- Directed by: Philippe de Broca
- Screenplay by: Daniel Boulanger Claude Sautet
- Story by: Daniel Boulanger Philippe de Brocca (uncredited)
- Produced by: Philippe de Broca Alberto Grimaldi
- Starring: Yves Montand Madeleine Renaud Maria Schell Jean Rochefort Jean-Pierre Marielle Marthe Keller
- Cinematography: Jean Penzer
- Edited by: Françoise Javet
- Music by: Georges Delerue
- Production companies: Fildebroc Les Productions Artistes Associés Produzioni Associate Delphos Produzioni Europee Associate
- Distributed by: Les Artistes Associés
- Release date: 7 February 1969;
- Running time: 90 minutes
- Countries: France Italy
- Language: French

= The Devil by the Tail =

The Devil by the Tail (French: Le diable par la queue) is a 1969 French-Italian comedy film directed by Philippe de Broca and starring Yves Montand, Madeleine Renaud and Maria Schell. The French title refers to the idiom "Tirer le diable par la queue", meaning struggling to make ends meet.

== Synopsis ==
An impoverished aristocratic family living in a crumbling old 17th-century château decide to draw in unsuspecting travellers as paying guests, in collusion with Charlie, the village garage man, who is in love with Amélie, the granddaughter of the châtelaine. The man of the house is exhausted by everything, but the four women, grandmother, her daughter, granddaughter Amélie and a cousin who plays the piano and dreams of a gossamer romance are ready to save the family mansion.
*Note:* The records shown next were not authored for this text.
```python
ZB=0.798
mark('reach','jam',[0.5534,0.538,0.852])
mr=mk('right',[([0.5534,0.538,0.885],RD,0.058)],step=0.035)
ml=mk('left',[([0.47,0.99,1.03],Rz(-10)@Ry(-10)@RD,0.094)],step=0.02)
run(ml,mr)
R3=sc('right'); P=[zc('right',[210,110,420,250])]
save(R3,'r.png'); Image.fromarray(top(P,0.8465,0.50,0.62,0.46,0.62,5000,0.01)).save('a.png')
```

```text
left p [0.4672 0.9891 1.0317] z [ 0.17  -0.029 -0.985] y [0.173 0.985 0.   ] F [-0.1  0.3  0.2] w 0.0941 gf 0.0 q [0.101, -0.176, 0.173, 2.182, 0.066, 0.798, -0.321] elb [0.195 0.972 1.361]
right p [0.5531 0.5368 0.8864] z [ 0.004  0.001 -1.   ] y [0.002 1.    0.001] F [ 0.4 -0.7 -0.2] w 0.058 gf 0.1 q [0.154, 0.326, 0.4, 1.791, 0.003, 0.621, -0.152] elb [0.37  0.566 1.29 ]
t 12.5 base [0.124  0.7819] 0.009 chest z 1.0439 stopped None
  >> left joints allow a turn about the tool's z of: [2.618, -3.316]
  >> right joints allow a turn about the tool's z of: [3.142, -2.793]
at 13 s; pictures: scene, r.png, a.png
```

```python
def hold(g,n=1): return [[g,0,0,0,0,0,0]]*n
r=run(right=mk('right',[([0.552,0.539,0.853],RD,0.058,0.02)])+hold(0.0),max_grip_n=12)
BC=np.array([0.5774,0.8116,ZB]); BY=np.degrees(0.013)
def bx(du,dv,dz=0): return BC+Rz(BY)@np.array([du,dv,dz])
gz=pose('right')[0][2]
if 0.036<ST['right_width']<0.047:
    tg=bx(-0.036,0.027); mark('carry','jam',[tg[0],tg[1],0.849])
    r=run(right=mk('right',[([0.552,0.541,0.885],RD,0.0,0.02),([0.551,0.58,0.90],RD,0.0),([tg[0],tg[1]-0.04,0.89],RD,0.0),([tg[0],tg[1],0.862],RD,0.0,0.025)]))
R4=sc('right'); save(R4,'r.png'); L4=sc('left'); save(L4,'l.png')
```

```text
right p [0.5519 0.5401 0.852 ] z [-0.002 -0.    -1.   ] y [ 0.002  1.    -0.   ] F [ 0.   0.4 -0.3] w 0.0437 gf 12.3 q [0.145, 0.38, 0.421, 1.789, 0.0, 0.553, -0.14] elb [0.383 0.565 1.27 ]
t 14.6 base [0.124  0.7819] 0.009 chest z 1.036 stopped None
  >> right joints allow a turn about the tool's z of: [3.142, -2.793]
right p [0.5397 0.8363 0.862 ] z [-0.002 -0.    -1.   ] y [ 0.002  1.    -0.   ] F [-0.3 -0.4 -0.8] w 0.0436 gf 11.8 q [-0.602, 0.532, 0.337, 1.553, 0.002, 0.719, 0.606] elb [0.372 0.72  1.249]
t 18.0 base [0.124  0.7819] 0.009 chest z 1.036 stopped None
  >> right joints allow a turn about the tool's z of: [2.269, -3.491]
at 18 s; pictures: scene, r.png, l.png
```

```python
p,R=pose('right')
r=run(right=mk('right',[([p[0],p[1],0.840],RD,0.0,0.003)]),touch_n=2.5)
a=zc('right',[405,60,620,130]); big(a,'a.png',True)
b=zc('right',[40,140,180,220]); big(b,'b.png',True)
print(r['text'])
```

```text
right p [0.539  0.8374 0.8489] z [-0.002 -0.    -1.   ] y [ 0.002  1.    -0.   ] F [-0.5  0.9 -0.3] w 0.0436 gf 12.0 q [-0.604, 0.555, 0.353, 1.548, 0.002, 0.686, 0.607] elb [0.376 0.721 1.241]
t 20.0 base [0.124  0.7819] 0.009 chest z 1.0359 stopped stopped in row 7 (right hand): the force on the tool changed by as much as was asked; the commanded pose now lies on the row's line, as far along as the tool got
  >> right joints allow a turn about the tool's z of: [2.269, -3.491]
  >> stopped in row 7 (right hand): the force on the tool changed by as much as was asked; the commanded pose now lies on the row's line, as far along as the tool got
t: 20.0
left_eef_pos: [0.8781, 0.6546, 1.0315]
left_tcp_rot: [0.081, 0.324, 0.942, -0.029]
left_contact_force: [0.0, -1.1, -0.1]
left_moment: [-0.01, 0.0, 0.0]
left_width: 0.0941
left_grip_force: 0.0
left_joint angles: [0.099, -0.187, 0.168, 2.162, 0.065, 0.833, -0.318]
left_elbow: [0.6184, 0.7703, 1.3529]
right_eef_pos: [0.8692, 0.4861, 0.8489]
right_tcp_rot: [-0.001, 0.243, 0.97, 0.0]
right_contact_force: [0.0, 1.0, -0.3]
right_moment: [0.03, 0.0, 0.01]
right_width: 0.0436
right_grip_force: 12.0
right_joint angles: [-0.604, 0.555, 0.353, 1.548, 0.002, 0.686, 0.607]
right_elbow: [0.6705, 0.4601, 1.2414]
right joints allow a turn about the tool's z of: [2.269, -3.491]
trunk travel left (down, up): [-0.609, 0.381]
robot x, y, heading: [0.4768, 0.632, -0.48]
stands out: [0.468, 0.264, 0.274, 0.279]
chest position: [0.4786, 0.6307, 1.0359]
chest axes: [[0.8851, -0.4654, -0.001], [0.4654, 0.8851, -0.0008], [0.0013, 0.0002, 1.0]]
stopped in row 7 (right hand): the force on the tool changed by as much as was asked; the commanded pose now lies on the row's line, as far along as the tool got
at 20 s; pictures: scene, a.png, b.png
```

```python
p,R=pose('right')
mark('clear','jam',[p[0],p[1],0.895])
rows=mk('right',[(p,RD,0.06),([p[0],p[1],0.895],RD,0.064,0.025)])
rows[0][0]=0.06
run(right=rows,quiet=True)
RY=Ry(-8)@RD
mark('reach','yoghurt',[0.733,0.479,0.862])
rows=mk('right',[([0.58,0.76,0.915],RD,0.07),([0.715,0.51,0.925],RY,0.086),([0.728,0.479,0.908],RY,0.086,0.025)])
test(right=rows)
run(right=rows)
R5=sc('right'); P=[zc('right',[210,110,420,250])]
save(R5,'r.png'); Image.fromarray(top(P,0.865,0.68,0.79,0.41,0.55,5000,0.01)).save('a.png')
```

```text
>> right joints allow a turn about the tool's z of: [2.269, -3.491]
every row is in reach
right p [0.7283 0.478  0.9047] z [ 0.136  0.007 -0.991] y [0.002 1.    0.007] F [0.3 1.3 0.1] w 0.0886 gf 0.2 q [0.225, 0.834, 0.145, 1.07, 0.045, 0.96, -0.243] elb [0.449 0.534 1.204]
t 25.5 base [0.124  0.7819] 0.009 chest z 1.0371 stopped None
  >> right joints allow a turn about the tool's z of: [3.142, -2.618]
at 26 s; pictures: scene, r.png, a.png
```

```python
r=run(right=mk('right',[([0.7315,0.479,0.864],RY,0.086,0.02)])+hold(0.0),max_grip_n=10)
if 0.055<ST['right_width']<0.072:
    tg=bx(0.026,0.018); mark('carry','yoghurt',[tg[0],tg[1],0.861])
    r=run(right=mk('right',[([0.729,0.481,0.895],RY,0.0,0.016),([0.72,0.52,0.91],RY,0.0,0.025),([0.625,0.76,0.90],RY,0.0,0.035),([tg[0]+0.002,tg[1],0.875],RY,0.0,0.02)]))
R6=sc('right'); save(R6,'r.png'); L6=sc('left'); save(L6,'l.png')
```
One night a seductive gangster and his two accomplices arrive, in possession of 100 million francs, the proceeds of a hold-up kept in his suitcase. The noble family intend to ensure that the opportunity to get their hands on this loot should not be missed, while the gangster may not be in such a hurry to be on this way. Although the family fail in their plots, the criminal 'finds' his rustic side, nurtured by the women, and the roof does get repaired, and he rediscovers his skills as master chef ("maître-queux"). The hotel thrives and all are happy.

== Cast ==
- Yves Montand as "baron" César Maricorne
- Madeleine Renaud as La marquise de Coustines
- Maria Schell as La comtesse Diane de Coustines
- Jean Rochefort as Le comte Georges de Coustines
- Clotilde Joano as La comtesse Jeanne
- Claude Piéplu as Monsieur Patin
- Jean-Pierre Marielle as Jean-Jacques Leroy-Martin, le "play-boy"
- Tanya Lopert as Cookie
- Marthe Keller as Amélie
- Xavier Gélin as Charlie
- Jacques Balutin as Max, a gangster
- Pierre Tornade as Schwartz, a gangster
- Jeanne Berdin as Madame Passereau
- Charles Mallet as the police commissaire
- Philippe de Broca as one of the Swedish tourists

== Background ==
Filming took place from 25 June to 13 August 1968, using the Château de Fléchères in Ain, near Villefranche-sur-Saône.

The film has been described as luminous and full of the joys of being alive, with "some passages worthy of Lubitsch as to the scope of the allusions, the level of mastery of double-meanings, ...the film bathes in an atmosphere of calmly uninhibited pleasure". de Broca's predilection for contrasing dreamy characters is represented here by the pianist Jeanne, while the comedy is counterbalanced by editorial writer Patin whose negative diatribes conceal a man disappointed in love.

There are several themes in Delerue's score, the "Jeanne's theme" is serene and melancolic, while "César's theme" is more dance like, and adapted for the comic church scene. These excerpts from the score were issued on an EP.

== Bibliography ==
- Monaco, James. The Encyclopedia of Film. Perigee Books, 1991.